This article was first published in the Steamboat Pilot. By Nicole Inglis.
Steamboat Springs — The 42 concentric rings in the core of a lodgepole pine being passed around Room 213 of Colorado Mountain College’s academic center show much more than the tree’s year-by-year history.
There’s a story between the rings, where a spiral flush of pale blue wood shows where the mountain pine beetle’s saliva infected the wood with a fungus that eventually would lead to the tree’s death. It showed the tunnels through the bark where the beetles wove their design of destruction into the wood.
But Colorado Mountain College’s first forest expo brought in local and regional forestry experts and professionals to share their views on life after death for beetle-killed pine and other local trees.
The expo was organized by CMC student and sustainability studies major Gary Keeling, who will be graduating in a few weeks.
“A lot of what we’re taking away from sustainability studies is that we have a disconnect between the consumer products with the natural resources,” he said. Dead trees are “a natural resource, and we have a huge amount of resources, so that’s huge to be able to make use of that.
“That closes the loop.”
John Twitchell, of the Colorado State Forest Service, spoke about the lodgepole pine and its uses while outside in a parking lot Randy Edmond gave a demonstration on sawing the blue-stained lodgepole pine wood on a mill.
Trent Jones, owner of Mountain Pine Manufacturing, shared how he is using the beetle-killed wood to launch a business making wood strand mulch for erosion control. He said it’s a safer, more effective, longer-lasting and sustainable alternative to straw.
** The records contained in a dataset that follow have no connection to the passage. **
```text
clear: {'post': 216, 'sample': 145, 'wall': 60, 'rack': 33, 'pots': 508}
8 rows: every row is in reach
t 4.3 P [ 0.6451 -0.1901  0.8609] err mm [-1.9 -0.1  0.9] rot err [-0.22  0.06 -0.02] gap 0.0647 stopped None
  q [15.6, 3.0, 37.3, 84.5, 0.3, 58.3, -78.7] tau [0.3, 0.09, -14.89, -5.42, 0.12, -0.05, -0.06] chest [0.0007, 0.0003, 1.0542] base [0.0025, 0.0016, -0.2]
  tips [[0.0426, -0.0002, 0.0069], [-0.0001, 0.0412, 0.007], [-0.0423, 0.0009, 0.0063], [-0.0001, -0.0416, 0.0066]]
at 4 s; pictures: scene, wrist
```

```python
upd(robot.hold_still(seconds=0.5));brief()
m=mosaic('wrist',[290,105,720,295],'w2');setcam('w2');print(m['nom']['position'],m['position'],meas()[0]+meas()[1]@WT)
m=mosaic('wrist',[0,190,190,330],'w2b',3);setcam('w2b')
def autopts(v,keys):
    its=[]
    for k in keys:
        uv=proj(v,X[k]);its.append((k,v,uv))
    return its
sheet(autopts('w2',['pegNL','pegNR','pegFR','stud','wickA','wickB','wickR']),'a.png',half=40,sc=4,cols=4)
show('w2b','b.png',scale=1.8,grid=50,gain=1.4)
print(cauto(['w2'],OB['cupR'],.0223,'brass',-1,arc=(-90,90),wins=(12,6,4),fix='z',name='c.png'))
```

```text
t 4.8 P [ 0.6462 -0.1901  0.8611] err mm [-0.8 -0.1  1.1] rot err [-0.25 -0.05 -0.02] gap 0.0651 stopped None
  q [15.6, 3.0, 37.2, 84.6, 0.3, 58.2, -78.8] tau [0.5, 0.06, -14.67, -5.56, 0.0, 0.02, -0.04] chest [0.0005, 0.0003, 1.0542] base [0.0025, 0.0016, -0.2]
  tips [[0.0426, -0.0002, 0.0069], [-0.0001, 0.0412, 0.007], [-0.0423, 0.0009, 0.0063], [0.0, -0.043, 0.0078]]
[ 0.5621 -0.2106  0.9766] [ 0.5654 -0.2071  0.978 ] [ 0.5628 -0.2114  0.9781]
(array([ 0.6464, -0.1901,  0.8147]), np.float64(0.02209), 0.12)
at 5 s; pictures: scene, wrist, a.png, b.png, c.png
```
“The goal with forestry is, ‘Go get the best value out of the piece of wood you have,’” Jones said.
And that doesn’t necessarily mean lodgepole pines.
Jim Ficke, of Natural Resources Consultants, said that when he’s making defensible space or thinning forests for clients, he’s looking at what the leftover wood could become.
He said choke cherry wood is hard with a beautiful grain. Sarvis berry wood also is strong and light and would make great handles for tools like axes and hammers or even tent stakes. He looks for interesting burls or woods that someday could be turned into bowls, ladles or fine art and furniture.
“We’re trying to make products out of this wood that would normally go in the slash pile and get burned at the end of the year,” he said.
Forestry experts think the worst of the pine beetle epidemic is over, but the dead trees remain. Keeling said it’s thought the peak of pine beetle wood mitigation won’t come for another five years as the housing market, and thus lumber demand, begins to pick up.
But while the lodgepole pines can breathe a sigh of relief, the spruce bark beetle is beginning to cause extensive damage to spruce trees in Southwest Colorado. Another epidemic could be on its way, but with it could be more opportunity to sustainable products.
“It’s not easy being a tree,” Ficke said.